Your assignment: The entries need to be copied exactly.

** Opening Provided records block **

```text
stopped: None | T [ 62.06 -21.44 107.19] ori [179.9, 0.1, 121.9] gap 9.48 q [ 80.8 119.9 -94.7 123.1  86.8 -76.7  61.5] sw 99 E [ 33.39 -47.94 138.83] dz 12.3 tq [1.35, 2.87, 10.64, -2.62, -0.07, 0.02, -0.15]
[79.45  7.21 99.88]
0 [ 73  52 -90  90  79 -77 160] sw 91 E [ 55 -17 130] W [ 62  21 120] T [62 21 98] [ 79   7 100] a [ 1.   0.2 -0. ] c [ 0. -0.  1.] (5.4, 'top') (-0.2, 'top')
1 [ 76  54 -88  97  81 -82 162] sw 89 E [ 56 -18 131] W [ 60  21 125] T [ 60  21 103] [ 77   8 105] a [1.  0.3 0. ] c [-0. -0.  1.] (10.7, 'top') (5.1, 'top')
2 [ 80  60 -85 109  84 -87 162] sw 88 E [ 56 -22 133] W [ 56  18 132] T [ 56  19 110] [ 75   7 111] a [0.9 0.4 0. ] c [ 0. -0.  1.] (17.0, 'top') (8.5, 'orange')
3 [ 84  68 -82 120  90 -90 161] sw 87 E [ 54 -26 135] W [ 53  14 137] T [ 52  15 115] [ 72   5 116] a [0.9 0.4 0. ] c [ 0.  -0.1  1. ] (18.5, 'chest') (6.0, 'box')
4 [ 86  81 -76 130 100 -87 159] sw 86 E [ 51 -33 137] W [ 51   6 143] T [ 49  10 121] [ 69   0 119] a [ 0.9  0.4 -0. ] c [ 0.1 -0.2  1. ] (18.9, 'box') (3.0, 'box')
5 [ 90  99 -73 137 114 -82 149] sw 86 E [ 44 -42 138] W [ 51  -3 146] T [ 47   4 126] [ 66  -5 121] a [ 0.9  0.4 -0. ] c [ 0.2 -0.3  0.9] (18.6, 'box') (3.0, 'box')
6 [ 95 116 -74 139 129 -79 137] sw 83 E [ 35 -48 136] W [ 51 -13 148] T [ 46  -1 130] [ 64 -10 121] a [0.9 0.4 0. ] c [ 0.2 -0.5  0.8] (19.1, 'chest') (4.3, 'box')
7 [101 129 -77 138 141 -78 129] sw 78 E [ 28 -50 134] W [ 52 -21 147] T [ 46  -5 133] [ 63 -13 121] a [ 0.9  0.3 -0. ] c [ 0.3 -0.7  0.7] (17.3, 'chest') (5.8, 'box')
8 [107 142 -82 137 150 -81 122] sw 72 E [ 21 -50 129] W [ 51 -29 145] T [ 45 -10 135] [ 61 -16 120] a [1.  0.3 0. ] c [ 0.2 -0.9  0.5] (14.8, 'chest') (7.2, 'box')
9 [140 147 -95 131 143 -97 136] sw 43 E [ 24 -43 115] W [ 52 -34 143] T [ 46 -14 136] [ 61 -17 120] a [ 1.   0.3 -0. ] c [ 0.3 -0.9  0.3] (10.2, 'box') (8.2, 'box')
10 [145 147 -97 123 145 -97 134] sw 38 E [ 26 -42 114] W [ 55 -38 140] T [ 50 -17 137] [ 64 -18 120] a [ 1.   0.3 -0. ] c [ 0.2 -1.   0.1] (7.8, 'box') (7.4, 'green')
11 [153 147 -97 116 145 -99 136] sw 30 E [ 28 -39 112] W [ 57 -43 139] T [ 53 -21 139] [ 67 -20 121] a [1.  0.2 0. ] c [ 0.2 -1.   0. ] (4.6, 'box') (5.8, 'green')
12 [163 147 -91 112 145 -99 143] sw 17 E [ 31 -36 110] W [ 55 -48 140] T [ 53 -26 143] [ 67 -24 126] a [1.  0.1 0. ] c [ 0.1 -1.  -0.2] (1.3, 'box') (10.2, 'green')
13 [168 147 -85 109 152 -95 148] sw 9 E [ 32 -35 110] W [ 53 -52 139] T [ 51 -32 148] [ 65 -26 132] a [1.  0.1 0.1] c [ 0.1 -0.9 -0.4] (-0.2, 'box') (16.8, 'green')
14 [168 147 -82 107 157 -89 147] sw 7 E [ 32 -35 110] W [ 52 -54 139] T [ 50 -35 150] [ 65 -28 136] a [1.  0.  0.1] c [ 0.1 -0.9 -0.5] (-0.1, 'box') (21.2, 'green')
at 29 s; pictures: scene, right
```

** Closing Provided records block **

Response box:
```text
stopped: None | T [ 62.06 -21.44 107.19] ori [179.9, 0.1, 121.9] gap 9.48 q [ 80.8 119.9 -94.7 123.1  86.8 -76.7  61.5] sw 99 E [ 33.39 -47.94 138.83] dz 12.3 tq [1.35, 2.87, 10.64, -2.62, -0.07, 0.02, -0.15]
[79.45  7.21 99.88]
0 [ 73  52 -90  90  79 -77 160] sw 91 E [ 55 -17 130] W [ 62  21 120] T [62 21 98] [ 79   7 100] a [ 1.   0.2 -0. ] c [ 0. -0.  1.] (5.4, 'top') (-0.2, 'top')
1 [ 76  54 -88  97  81 -82 162] sw 89 E [ 56 -18 131] W [ 60  21 125] T [ 60  21 103] [ 77   8 105] a [1.  0.3 0. ] c [-0. -0.  1.] (10.7, 'top') (5.1, 'top')
2 [ 80  60 -85 109  84 -87 162] sw 88 E [ 56 -22 133] W [ 56  18 132] T [ 56  19 110] [ 75   7 111] a [0.9 0.4 0. ] c [ 0. -0.  1.] (17.0, 'top') (8.5, 'orange')
3 [ 84  68 -82 120  90 -90 161] sw 87 E [ 54 -26 135] W [ 53  14 137] T [ 52  15 115] [ 72   5 116] a [0.9 0.4 0. ] c [ 0.  -0.1  1. ] (18.5, 'chest') (6.0, 'box')
4 [ 86  81 -76 130 100 -87 159] sw 86 E [ 51 -33 137] W [ 51   6 143] T [ 49  10 121] [ 69   0 119] a [ 0.9  0.4 -0. ] c [ 0.1 -0.2  1. ] (18.9, 'box') (3.0, 'box')
5 [ 90  99 -73 137 114 -82 149] sw 86 E [ 44 -42 138] W [ 51  -3 146] T [ 47   4 126] [ 66  -5 121] a [ 0.9  0.4 -0. ] c [ 0.2 -0.3  0.9] (18.6, 'box') (3.0, 'box')
6 [ 95 116 -74 139 129 -79 137] sw 83 E [ 35 -48 136] W [ 51 -13 148] T [ 46  -1 130] [ 64 -10 121] a [0.9 0.4 0. ] c [ 0.2 -0.5  0.8] (19.1, 'chest') (4.3, 'box')
7 [101 129 -77 138 141 -78 129] sw 78 E [ 28 -50 134] W [ 52 -21 147] T [ 46  -5 133] [ 63 -13 121] a [ 0.9  0.3 -0. ] c [ 0.3 -0.7  0.7] (17.3, 'chest') (5.8, 'box')
8 [107 142 -82 137 150 -81 122] sw 72 E [ 21 -50 129] W [ 51 -29 145] T [ 45 -10 135] [ 61 -16 120] a [1.  0.3 0. ] c [ 0.2 -0.9  0.5] (14.8, 'chest') (7.2, 'box')
9 [140 147 -95 131 143 -97 136] sw 43 E [ 24 -43 115] W [ 52 -34 143] T [ 46 -14 136] [ 61 -17 120] a [ 1.   0.3 -0. ] c [ 0.3 -0.9  0.3] (10.2, 'box') (8.2, 'box')
10 [145 147 -97 123 145 -97 134] sw 38 E [ 26 -42 114] W [ 55 -38 140] T [ 50 -17 137] [ 64 -18 120] a [ 1.   0.3 -0. ] c [ 0.2 -1.   0.1] (7.8, 'box') (7.4, 'green')
11 [153 147 -97 116 145 -99 136] sw 30 E [ 28 -39 112] W [ 57 -43 139] T [ 53 -21 139] [ 67 -20 121] a [1.  0.2 0. ] c [ 0.2 -1.   0. ] (4.6, 'box') (5.8, 'green')
12 [163 147 -91 112 145 -99 143] sw 17 E [ 31 -36 110] W [ 55 -48 140] T [ 53 -26 143] [ 67 -24 126] a [1.  0.1 0. ] c [ 0.1 -1.  -0.2] (1.3, 'box') (10.2, 'green')
13 [168 147 -85 109 152 -95 148] sw 9 E [ 32 -35 110] W [ 53 -52 139] T [ 51 -32 148] [ 65 -26 132] a [1.  0.1 0.1] c [ 0.1 -0.9 -0.4] (-0.2, 'box') (16.8, 'green')
14 [168 147 -82 107 157 -89 147] sw 7 E [ 32 -35 110] W [ 52 -54 139] T [ 50 -35 150] [ 65 -28 136] a [1.  0.  0.1] c [ 0.1 -0.9 -0.5] (-0.1, 'box') (21.2, 'green')
at 29 s; pictures: scene, right
```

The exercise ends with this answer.